But, as a resident of the San Francisco area, where higher math and high-falutin food are both subjects of common obsession, you are surely intrigued.

Lee offered this fanciful locution during a recent interview with the Bay Area Reporter about the themes and development of their science fiction-tinged play, in which artificial intelligence meets culinary culture.

Playwright Minna Lee  

"I've read about several businesses that are experimenting with AI technology already," Lee explained. "They're having Michelin-starred chefs come in, and using AI programs to record the entire cooking process. Not just the recipes, but the temperatures, the techniques, every little detail. The ultimate goal is to be able to exactly recreate dishes using the algorithms that emerge from this kind of study."

Not only dubious about such projects' prospects, Lee takes umbrage at their conceit.

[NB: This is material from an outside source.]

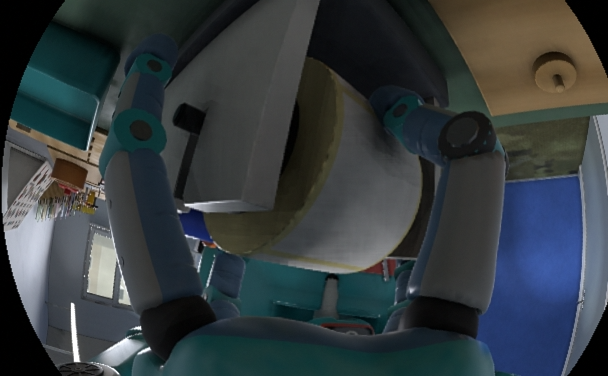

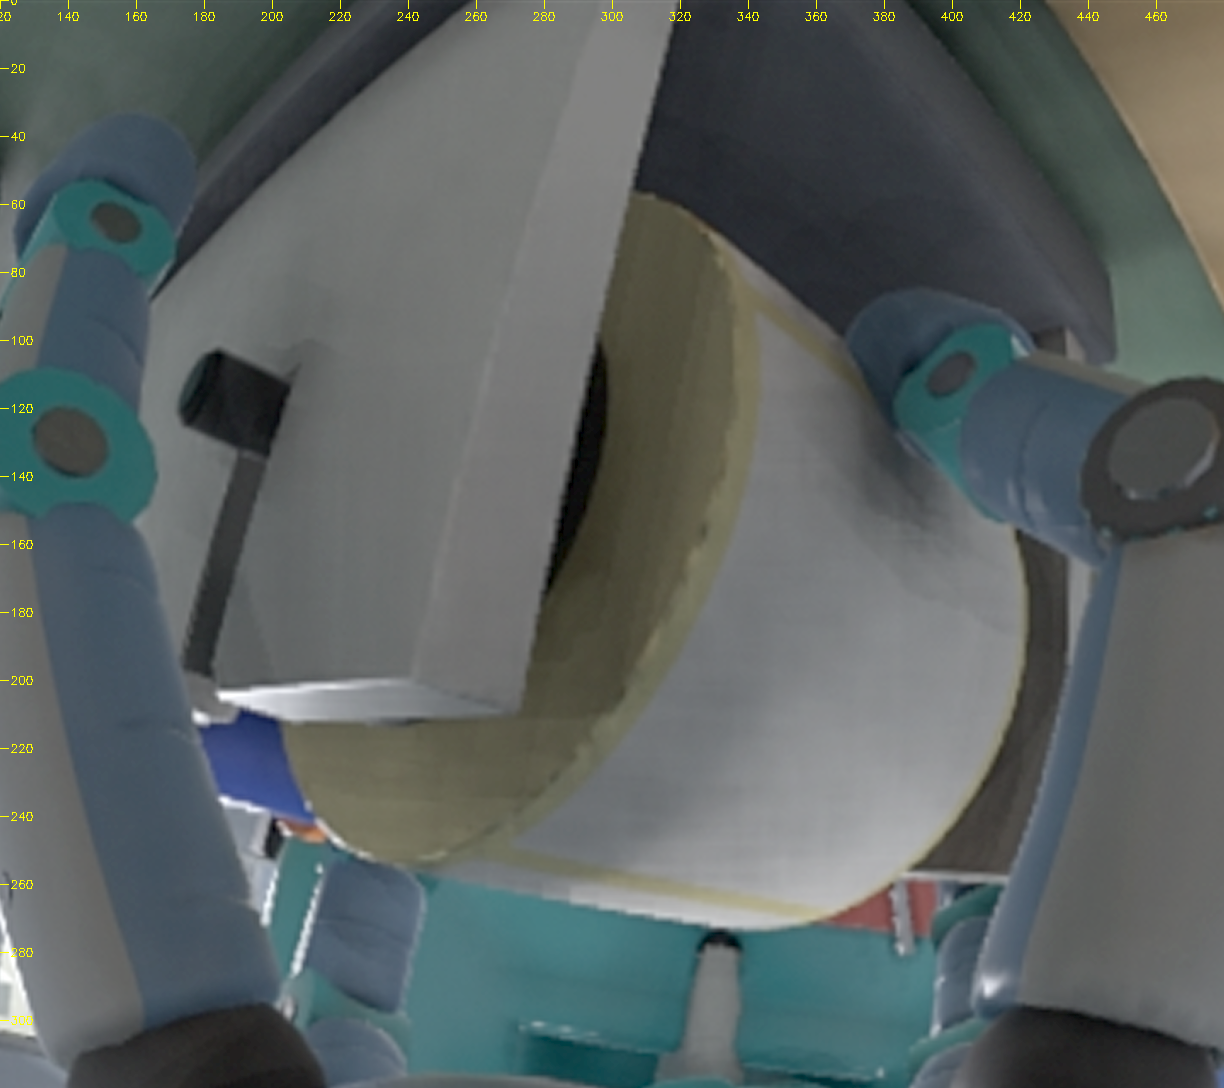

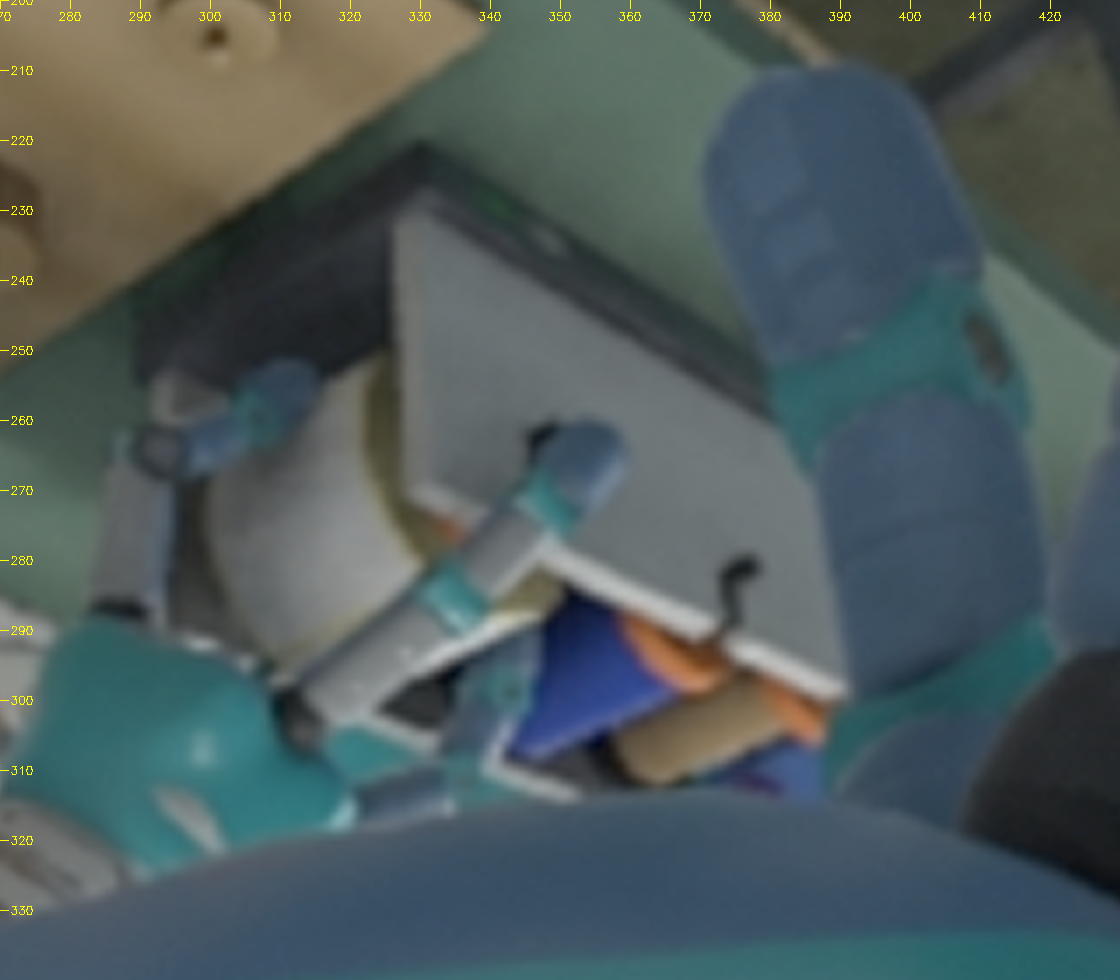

"The idea that a creative process like cooking can be reduced to a series of calculated algorithms is not only disrespectful; it also takes away the magic."

Lee draws a comparison to computer programs designed for matchmaking:

"The idea that you can know what somebody is truly like, that I could know exactly who you are by reducing you to algorithms, takes away a lot of nuance and complexity."

What's the opposite of an algorithmic cookie? Soul food.

(L-R) A food critic (Will Dao) samples cuisine, watched by Lan (Sharon Omi), Mai (Jenny Nuygen Nelson) and a camera person (Erin Mei-Ling Stuart) in San Francisco Playhouse's 'My Home on the Moon.' (photo: Jessica Palopoli)  

Noodles with nuance
"My Home on the Moon" is centered around a pair of Vietnamese women of two generations who work at a struggling pho restaurant in the midst of a rapidly gentrifying neighborhood.

After a mysterious business consultant arrives on the scene, things seem to be taking a turn for the better. In fact, they're taking a turn toward the surreal.

A play that starts out feeling like an urban slice of life rapidly evolves into a speculative epic, replete with sinister computer simulations, alternate reality, corporate villainy, seemingly sentient noodles, and, yes, the moon.

It's a conceptual cousin of the Oscar-winning movie, "Everything, Everywhere, All At Once," both in its emotionally realistic portrayal of contemporary Asian Americans and its playful intermingling of the fantastic and the mundane.

But when asked about works that influenced the play, Lee immediately singles out "Tampopo," the sly 1985 Japanese film comedy about a roadside ramen shop that, like "My Home on the Moon," finds depths of emotion in cooking and eating.

"I think of food as a kind of ancestor," said Lee, whose parents immigrated to the United States from Vietnam and Laos. "When a recipe has been passed down through a family over generations and you're making that dish, you're working with an ancestor.

"Experimenting with food and cooking has given me a vessel in which I can be more involved with my culture," they continued. "I can labor in a craft that so many people have done before me and so many others are still doing today."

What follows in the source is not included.